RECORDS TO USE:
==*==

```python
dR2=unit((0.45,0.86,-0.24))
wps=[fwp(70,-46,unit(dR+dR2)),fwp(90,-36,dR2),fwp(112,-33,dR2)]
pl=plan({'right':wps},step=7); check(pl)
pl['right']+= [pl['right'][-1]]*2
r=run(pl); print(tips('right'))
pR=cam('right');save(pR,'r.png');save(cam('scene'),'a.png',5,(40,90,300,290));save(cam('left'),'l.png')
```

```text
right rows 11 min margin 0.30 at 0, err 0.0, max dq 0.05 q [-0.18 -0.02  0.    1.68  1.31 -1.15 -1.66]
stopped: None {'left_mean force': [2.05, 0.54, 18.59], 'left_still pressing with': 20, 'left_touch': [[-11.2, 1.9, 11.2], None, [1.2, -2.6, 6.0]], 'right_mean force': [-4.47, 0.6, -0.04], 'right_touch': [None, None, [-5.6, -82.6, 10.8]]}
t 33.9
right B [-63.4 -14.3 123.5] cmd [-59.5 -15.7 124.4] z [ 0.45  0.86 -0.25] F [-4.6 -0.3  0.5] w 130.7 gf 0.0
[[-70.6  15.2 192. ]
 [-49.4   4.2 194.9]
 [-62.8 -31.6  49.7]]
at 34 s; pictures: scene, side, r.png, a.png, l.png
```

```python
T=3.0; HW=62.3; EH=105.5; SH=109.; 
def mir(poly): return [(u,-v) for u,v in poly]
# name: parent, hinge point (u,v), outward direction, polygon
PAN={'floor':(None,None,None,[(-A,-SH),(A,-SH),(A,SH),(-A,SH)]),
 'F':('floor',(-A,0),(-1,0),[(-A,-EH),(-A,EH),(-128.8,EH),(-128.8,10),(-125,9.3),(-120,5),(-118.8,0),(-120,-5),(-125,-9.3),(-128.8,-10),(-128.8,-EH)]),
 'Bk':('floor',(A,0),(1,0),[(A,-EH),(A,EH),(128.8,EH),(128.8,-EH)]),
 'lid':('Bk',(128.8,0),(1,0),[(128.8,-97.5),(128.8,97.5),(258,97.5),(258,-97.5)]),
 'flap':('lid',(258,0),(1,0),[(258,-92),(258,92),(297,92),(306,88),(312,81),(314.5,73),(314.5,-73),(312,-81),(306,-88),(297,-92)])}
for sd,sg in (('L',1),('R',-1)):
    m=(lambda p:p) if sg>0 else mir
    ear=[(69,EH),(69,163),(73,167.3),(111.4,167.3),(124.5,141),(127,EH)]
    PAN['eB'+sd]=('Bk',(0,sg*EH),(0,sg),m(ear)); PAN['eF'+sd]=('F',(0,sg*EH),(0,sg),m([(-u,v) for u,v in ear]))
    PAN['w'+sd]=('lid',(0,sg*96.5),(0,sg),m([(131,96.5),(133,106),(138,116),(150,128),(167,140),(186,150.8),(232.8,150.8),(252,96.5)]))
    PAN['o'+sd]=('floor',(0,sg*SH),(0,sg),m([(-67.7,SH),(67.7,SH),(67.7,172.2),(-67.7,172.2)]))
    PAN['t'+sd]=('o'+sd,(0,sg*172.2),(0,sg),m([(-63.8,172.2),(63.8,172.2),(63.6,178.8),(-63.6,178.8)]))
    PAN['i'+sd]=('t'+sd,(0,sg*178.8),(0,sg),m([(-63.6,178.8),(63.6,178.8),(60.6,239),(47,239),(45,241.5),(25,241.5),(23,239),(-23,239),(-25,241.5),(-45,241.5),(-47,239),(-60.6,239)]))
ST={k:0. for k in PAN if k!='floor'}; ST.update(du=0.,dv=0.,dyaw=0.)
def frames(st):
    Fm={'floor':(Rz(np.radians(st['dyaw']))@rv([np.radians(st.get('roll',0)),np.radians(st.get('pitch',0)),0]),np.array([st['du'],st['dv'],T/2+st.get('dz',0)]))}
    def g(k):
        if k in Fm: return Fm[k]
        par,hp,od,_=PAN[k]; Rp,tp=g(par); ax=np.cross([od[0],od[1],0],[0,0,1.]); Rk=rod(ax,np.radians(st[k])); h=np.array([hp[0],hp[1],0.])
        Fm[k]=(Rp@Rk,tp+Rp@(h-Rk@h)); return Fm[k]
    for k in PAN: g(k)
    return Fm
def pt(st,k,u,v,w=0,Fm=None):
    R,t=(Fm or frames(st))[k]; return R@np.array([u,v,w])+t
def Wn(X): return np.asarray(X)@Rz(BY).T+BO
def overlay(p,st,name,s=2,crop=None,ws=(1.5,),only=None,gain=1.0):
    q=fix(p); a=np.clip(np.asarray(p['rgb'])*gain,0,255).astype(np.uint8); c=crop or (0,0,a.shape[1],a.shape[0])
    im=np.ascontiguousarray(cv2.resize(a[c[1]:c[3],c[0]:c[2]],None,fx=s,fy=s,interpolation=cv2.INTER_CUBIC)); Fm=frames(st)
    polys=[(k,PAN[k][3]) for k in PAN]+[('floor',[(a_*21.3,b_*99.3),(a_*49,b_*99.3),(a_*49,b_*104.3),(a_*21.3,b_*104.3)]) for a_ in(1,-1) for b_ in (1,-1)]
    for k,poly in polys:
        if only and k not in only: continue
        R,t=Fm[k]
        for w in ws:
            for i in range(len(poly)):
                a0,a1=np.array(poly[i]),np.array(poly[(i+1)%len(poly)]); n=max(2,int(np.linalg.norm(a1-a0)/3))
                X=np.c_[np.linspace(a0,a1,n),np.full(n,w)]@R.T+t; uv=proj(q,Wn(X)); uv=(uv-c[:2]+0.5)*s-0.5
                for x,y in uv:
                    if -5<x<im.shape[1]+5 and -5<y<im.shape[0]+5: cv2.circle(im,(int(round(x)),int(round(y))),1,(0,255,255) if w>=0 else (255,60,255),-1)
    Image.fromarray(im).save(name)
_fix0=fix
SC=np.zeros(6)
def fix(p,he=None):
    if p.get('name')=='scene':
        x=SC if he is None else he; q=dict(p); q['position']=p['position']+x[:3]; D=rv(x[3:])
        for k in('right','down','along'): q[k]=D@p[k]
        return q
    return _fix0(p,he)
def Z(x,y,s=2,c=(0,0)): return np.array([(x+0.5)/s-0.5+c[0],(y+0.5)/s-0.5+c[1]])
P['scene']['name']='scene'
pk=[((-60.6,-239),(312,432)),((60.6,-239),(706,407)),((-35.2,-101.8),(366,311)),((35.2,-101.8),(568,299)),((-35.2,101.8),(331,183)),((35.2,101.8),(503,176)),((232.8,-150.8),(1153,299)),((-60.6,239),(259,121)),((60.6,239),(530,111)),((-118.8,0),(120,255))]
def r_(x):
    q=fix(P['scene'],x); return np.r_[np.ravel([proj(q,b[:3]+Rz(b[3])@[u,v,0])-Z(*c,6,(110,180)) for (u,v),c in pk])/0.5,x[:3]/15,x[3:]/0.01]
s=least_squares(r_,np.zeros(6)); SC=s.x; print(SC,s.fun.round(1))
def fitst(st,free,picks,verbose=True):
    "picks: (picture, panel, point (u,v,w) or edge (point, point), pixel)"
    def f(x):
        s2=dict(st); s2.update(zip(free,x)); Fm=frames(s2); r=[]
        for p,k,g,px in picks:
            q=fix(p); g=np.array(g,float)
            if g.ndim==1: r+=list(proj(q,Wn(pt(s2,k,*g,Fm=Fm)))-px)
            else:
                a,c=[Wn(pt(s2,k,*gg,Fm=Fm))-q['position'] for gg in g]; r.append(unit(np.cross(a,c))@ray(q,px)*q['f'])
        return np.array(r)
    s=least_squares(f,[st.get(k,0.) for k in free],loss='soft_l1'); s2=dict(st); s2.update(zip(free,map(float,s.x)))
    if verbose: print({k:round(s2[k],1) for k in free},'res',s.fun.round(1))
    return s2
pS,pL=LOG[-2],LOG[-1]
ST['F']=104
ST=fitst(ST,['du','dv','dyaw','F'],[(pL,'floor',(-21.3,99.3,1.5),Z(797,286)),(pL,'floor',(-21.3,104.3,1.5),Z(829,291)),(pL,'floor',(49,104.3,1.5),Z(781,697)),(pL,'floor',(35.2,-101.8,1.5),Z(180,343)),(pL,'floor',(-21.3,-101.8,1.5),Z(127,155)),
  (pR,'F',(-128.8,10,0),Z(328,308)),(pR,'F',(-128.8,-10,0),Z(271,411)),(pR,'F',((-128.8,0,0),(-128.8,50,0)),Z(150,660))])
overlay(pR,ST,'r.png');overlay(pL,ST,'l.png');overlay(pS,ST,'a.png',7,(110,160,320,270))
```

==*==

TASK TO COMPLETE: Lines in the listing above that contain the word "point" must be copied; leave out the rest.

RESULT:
# name: parent, hinge point (u,v), outward direction, polygon
    "picks: (picture, panel, point (u,v,w) or edge (point, point), pixel)"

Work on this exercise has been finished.